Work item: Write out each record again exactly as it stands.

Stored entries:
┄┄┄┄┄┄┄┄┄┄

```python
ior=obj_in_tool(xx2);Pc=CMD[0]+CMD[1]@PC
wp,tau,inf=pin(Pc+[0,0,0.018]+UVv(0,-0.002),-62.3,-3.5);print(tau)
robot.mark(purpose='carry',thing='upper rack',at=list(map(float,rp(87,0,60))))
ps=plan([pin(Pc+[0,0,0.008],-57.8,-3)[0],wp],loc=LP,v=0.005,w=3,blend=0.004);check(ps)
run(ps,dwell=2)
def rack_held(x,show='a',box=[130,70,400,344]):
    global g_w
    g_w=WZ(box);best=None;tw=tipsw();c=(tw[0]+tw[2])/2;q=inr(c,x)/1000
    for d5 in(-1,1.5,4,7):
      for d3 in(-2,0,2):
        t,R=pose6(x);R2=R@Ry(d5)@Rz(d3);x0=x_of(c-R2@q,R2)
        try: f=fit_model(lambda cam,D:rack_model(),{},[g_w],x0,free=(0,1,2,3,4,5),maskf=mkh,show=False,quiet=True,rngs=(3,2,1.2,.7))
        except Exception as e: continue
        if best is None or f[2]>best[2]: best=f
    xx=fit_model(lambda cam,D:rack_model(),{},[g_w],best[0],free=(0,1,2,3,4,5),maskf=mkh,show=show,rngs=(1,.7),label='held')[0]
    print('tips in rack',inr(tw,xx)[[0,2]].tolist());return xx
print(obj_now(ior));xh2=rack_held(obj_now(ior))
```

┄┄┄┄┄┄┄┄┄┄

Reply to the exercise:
```python
ior=obj_in_tool(xx2);Pc=CMD[0]+CMD[1]@PC
wp,tau,inf=pin(Pc+[0,0,0.018]+UVv(0,-0.002),-62.3,-3.5);print(tau)
robot.mark(purpose='carry',thing='upper rack',at=list(map(float,rp(87,0,60))))
ps=plan([pin(Pc+[0,0,0.008],-57.8,-3)[0],wp],loc=LP,v=0.005,w=3,blend=0.004);check(ps)
run(ps,dwell=2)
def rack_held(x,show='a',box=[130,70,400,344]):
    global g_w
    g_w=WZ(box);best=None;tw=tipsw();c=(tw[0]+tw[2])/2;q=inr(c,x)/1000
    for d5 in(-1,1.5,4,7):
      for d3 in(-2,0,2):
        t,R=pose6(x);R2=R@Ry(d5)@Rz(d3);x0=x_of(c-R2@q,R2)
        try: f=fit_model(lambda cam,D:rack_model(),{},[g_w],x0,free=(0,1,2,3,4,5),maskf=mkh,show=False,quiet=True,rngs=(3,2,1.2,.7))
        except Exception as e: continue
        if best is None or f[2]>best[2]: best=f
    xx=fit_model(lambda cam,D:rack_model(),{},[g_w],best[0],free=(0,1,2,3,4,5),maskf=mkh,show=show,rngs=(1,.7),label='held')[0]
    print('tips in rack',inr(tw,xx)[[0,2]].tolist());return xx
print(obj_now(ior));xh2=rack_held(obj_now(ior))
```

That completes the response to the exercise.